A verdade sobre comer, rezar e amar

arte: Paul Downey
arte: Paul Downey

Há no mundo um exército dedicado a nos convencer de que cozinhar é uma experiência próxima ao nirvana, o maior ato de amor, a epifania máxima.

Cozinhar pode ser literalmente delicioso, quando rotina, obrigação e horário não estão na parada.

No combate ao mimimi culinário, minha colher de pau e eu estamos aqui para lhes dizer, ó chefs afetivos, que o negócio não é bem assim.

A magia de poder preparar no fogão o alimento da ou das pessoas amadas, embora real, não se aplica a quem precisa fazê-lo todo santo dia, sob a vigilância implacável do relógio e da agenda.

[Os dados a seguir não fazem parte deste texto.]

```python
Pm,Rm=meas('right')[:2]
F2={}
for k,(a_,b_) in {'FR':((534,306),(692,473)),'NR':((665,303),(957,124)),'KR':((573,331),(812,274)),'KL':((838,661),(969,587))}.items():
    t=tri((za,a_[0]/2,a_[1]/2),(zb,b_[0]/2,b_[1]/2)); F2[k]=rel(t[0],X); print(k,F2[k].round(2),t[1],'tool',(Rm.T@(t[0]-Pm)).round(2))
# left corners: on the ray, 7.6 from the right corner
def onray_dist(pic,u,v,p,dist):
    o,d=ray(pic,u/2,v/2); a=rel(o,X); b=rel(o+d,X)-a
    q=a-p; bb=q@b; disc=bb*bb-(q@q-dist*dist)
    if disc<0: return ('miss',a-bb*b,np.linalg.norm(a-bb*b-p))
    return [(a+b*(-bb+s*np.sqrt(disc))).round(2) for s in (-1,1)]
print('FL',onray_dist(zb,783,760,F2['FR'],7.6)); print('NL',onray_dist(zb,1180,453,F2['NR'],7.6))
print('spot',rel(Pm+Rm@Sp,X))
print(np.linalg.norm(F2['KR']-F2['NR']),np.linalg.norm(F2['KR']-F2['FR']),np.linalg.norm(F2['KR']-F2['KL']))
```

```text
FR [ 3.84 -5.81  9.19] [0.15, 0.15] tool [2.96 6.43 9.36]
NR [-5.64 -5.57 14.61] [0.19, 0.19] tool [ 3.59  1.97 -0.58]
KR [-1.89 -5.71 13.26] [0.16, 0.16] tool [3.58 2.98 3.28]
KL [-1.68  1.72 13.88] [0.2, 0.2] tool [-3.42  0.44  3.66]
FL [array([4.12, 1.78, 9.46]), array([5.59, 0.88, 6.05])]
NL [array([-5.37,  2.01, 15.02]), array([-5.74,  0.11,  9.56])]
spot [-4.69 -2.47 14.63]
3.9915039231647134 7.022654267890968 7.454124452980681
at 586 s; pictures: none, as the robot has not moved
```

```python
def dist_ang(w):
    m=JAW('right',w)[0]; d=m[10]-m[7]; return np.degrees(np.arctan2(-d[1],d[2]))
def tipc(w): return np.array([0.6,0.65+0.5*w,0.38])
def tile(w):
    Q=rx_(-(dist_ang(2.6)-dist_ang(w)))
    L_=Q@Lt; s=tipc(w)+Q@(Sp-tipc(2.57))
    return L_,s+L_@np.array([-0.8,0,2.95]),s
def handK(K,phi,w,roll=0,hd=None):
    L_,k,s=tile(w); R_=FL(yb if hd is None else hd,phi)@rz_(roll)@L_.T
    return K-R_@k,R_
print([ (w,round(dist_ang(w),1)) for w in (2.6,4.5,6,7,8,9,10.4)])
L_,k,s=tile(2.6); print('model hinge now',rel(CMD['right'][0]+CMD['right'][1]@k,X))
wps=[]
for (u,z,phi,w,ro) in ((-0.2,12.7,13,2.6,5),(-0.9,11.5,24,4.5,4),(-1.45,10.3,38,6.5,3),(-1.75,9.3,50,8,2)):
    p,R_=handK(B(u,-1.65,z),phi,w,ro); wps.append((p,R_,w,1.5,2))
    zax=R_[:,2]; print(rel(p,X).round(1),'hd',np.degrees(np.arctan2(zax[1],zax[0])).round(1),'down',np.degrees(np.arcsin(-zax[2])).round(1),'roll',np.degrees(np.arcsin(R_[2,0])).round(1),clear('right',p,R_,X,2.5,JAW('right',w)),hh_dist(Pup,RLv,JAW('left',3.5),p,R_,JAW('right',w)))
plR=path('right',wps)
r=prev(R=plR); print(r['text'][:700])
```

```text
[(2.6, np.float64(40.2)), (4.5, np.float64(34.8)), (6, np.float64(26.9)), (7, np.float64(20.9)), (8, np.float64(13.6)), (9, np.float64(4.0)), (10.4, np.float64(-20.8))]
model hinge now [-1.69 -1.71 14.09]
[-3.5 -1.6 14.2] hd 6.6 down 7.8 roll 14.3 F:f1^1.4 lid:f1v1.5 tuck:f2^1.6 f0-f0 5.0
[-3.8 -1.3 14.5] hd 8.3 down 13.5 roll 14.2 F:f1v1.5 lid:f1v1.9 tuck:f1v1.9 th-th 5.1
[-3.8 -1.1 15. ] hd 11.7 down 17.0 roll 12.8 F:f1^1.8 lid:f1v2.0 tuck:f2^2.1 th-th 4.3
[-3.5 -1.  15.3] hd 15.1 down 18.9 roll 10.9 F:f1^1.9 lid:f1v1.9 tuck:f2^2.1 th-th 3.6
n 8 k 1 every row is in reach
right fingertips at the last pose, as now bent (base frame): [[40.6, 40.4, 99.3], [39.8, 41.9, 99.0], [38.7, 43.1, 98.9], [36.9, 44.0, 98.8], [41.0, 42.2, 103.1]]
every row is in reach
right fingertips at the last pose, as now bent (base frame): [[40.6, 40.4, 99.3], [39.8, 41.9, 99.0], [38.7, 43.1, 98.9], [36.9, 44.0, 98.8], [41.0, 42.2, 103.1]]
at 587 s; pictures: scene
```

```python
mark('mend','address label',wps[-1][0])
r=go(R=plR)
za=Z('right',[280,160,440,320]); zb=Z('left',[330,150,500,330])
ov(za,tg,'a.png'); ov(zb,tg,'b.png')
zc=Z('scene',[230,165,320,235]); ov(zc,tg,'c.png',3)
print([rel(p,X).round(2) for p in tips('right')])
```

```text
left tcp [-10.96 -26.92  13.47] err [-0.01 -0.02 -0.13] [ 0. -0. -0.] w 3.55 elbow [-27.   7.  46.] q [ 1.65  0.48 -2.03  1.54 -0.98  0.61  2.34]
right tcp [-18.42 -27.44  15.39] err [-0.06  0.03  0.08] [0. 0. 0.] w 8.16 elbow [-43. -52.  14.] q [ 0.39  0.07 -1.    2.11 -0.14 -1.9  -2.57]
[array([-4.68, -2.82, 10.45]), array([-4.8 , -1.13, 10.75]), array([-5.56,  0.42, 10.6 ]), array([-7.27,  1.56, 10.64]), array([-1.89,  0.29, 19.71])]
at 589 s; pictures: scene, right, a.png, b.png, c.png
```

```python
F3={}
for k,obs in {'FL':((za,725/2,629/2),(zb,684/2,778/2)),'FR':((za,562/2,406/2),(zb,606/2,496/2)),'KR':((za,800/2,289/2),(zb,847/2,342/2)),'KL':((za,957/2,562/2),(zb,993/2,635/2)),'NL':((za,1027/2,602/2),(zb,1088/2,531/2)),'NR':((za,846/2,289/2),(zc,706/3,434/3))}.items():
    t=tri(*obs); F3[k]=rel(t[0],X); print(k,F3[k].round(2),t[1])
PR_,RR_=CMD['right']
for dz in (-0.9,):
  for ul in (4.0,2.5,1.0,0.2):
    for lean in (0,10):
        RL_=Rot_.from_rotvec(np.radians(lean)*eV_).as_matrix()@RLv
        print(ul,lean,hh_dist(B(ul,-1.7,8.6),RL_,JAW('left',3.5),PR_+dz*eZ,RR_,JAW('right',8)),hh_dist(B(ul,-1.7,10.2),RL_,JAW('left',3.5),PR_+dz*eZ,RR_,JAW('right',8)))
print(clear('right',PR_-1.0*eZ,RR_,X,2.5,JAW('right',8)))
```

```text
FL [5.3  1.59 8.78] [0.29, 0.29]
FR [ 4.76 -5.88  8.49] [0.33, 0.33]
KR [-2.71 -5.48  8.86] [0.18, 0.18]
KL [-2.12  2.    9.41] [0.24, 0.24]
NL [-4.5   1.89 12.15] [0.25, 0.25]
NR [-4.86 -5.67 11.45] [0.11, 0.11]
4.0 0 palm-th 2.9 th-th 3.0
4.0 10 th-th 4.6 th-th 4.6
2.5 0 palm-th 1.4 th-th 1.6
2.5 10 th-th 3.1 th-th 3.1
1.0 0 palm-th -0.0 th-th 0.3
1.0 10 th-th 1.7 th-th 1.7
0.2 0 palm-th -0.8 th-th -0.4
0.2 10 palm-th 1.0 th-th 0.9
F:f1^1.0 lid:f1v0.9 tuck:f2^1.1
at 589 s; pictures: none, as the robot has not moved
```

Fora isso, é, de fato, estimulante preparar aquele peixe com molho de não-sei-o-quê guarnecido com lascas de não-sei-que-lá junto com os amigos. Fora isso, faz sentido sovar longamente a massa do pão integral e esperar, como numa gestação, que ela cresça, forte e bela. Fora isso, dá vontade de fotografar o cuscuz lindão e postar no Instagram. Fora isso, pinta alegria ao ver como o bolo de cenoura ficou fofinho e as crianças vibram ao saber que vai ter cobertura de chocolate também.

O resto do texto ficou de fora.